El 7 de febrero de 1660, escribe a Santiago Delafosse el por qué los Sacerdotes de la Misión, que no deben ocuparse de religiosas, tienen el encargo de la atención espiritual a las Hijas de la Caridad:
«Existe, pues, esta diferencia entre ellas y las religiosas: las religiosas no tienen otra finalidad que su propia perfección, mientras que estas hermanas se dedican, como nosotros, a la salvación y al cuidado del prójimo; y si le dijera con nosotros no diría nada contrario al Evangelio, sino algo muy conforme con el uso de la primitiva Iglesia; porque Nuestro Señor se ocupaba de algunas mujeres que le seguían, y vemos en el Canon de los Apóstoles que ellas administraban los víveres a los fieles y que tenían relación con las funciones apostólicas» (C. VIII, 239; Síg. VIII, 227).

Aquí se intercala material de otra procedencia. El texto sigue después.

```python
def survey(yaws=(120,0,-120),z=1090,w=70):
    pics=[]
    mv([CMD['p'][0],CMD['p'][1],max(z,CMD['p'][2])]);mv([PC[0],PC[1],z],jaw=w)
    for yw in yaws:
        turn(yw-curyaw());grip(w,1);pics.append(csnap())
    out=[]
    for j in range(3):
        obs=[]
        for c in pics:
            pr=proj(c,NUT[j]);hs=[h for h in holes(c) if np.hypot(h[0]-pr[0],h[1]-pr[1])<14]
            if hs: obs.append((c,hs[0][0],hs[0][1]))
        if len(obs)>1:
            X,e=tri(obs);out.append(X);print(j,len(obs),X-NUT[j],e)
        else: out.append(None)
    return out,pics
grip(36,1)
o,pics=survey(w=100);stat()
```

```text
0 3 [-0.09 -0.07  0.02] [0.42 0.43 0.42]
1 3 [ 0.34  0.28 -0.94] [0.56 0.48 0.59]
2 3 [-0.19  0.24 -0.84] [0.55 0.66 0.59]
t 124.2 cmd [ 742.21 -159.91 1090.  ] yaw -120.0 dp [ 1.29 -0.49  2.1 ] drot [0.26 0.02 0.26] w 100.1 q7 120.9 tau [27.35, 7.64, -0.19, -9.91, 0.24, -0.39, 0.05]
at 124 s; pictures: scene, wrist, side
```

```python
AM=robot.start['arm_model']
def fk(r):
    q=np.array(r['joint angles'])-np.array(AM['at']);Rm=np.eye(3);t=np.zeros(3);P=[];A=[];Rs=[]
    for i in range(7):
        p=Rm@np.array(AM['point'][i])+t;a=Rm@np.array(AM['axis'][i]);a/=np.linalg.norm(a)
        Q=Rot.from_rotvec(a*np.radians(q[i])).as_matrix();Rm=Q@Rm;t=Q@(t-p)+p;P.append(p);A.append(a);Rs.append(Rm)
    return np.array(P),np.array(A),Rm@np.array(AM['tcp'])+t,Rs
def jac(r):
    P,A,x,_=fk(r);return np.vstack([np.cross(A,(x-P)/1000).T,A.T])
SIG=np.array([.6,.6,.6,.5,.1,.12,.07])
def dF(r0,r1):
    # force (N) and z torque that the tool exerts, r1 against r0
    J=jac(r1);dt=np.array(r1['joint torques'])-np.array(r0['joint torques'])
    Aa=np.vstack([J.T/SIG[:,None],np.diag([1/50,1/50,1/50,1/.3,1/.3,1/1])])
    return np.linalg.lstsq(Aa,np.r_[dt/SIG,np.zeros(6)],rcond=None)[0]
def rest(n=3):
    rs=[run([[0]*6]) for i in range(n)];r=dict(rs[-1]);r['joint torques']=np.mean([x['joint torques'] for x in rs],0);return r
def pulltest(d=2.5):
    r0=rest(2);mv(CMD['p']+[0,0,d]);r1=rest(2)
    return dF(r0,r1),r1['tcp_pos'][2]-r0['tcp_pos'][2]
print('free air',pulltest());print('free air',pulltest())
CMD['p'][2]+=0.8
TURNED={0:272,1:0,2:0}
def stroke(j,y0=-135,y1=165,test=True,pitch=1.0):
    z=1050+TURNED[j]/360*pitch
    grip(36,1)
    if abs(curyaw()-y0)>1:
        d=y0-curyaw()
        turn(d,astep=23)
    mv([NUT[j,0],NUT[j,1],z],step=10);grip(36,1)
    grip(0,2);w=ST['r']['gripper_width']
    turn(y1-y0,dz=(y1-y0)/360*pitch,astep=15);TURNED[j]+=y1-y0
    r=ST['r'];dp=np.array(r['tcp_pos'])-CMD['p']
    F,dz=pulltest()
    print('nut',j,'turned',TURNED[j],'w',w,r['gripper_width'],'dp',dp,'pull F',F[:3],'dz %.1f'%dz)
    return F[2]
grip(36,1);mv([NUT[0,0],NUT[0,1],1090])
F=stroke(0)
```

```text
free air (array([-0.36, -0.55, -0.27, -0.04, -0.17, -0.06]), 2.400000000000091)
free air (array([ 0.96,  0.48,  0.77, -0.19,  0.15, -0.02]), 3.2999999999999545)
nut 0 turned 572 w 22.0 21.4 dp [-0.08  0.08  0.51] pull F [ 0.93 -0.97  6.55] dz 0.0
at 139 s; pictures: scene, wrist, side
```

Estas páginas han tratado de mostrar en directo cómo aquellos franceses del siglo XVII, seglares hombres y mujeres, tomaban parte, al igual que los sacerdotes, en el trabajo de la viña del Señor, en hacer circular la vida divina por el Cuerpo Místico de Cristo. No tenemos que sonrojarnos de nuestros Fundadores, sino únicamente actualizar, para hoy, su celo.